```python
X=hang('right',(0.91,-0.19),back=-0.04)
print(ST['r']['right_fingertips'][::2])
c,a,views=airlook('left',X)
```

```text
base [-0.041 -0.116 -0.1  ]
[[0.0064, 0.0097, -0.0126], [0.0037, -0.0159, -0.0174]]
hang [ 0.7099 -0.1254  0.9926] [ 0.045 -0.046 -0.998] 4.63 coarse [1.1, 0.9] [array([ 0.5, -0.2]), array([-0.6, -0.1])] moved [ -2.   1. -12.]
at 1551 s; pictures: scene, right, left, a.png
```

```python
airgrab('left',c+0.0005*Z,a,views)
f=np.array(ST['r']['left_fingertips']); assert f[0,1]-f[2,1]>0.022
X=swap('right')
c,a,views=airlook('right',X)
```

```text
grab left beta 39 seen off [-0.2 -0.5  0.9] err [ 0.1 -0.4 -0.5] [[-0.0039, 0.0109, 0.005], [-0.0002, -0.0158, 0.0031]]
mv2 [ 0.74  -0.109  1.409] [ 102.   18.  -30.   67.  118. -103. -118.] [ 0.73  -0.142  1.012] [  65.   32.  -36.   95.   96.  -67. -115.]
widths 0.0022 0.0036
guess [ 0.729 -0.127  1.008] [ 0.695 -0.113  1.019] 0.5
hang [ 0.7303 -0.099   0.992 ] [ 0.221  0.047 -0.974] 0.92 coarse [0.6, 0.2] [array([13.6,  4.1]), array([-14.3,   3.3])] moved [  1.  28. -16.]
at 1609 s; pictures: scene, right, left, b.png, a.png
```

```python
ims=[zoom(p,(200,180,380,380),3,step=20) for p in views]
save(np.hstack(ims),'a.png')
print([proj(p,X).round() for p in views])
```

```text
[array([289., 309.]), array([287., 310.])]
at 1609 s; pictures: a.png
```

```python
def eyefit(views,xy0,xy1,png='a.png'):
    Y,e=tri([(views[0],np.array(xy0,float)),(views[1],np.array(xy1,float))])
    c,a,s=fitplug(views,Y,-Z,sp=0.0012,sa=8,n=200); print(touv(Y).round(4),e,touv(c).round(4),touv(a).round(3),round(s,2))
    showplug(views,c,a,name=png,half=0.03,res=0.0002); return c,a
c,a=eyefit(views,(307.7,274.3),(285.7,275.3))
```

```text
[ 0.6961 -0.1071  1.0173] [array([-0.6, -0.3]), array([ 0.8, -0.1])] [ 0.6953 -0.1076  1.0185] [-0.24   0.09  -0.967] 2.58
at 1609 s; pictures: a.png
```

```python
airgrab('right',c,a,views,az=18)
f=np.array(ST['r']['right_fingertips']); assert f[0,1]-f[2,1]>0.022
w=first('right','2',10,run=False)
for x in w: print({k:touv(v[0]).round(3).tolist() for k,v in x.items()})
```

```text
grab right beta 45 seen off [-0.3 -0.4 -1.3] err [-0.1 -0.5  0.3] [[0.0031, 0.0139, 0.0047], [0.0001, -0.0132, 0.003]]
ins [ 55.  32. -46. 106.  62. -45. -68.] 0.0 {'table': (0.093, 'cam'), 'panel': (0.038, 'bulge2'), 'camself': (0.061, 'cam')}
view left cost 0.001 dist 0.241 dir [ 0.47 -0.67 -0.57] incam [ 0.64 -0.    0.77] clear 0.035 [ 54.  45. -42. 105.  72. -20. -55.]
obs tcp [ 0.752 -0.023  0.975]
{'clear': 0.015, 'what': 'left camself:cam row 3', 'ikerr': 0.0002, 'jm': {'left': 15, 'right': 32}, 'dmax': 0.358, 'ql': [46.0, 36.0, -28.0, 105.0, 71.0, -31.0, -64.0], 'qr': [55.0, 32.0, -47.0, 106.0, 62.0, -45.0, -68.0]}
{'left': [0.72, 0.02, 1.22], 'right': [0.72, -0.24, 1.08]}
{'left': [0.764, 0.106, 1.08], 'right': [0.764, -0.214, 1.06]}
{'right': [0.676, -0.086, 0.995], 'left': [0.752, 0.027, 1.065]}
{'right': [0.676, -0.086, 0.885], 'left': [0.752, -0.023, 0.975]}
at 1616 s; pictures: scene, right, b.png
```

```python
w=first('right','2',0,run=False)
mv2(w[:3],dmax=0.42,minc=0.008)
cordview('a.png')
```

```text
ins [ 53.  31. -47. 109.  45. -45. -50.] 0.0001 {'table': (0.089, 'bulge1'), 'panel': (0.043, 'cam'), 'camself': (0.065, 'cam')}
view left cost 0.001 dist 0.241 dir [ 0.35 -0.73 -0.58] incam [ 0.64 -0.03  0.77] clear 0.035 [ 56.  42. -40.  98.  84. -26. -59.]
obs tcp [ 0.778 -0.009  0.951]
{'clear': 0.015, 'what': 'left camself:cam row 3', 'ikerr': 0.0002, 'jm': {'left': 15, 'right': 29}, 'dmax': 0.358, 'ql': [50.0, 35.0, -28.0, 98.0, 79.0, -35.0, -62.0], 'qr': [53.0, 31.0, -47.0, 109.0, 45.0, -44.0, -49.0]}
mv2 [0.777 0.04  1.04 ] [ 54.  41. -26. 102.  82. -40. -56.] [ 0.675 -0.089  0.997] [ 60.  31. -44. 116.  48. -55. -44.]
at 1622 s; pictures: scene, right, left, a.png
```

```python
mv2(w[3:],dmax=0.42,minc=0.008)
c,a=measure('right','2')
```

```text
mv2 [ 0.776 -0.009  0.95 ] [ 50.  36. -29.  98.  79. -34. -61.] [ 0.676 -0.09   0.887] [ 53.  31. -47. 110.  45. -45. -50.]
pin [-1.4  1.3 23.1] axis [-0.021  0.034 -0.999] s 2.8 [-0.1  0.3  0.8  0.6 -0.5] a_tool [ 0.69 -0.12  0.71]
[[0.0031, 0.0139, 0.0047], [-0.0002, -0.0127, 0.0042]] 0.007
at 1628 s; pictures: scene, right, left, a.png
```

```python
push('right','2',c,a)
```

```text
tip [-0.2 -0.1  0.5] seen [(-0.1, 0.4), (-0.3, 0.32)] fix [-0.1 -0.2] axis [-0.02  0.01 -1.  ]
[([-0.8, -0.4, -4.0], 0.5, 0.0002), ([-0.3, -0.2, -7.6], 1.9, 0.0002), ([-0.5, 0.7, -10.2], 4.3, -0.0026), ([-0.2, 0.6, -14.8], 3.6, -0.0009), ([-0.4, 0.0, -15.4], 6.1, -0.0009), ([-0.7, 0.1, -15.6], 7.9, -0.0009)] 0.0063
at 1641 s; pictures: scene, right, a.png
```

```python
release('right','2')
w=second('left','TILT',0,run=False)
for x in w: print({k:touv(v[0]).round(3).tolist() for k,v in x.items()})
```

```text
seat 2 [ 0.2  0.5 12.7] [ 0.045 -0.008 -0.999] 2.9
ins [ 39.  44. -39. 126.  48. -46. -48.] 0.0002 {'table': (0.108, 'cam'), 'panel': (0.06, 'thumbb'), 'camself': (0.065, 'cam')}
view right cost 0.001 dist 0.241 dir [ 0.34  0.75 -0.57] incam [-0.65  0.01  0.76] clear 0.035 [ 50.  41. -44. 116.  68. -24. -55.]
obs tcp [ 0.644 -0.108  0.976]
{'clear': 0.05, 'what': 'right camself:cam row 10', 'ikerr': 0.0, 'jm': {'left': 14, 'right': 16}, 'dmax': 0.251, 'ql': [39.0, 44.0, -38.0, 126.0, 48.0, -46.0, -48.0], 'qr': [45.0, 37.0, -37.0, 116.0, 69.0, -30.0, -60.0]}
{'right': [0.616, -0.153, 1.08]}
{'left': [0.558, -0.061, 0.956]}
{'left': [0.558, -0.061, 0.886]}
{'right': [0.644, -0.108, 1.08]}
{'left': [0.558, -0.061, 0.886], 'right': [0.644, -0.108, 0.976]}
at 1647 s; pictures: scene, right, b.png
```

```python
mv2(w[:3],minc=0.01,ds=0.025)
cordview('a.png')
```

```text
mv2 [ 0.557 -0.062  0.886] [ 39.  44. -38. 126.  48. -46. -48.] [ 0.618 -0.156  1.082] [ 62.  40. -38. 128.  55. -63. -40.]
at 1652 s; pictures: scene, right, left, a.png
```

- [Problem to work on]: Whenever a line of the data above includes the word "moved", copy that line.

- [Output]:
hang [ 0.7099 -0.1254  0.9926] [ 0.045 -0.046 -0.998] 4.63 coarse [1.1, 0.9] [array([ 0.5, -0.2]), array([-0.6, -0.1])] moved [ -2.   1. -12.]
hang [ 0.7303 -0.099   0.992 ] [ 0.221  0.047 -0.974] 0.92 coarse [0.6, 0.2] [array([13.6,  4.1]), array([-14.3,   3.3])] moved [  1.  28. -16.]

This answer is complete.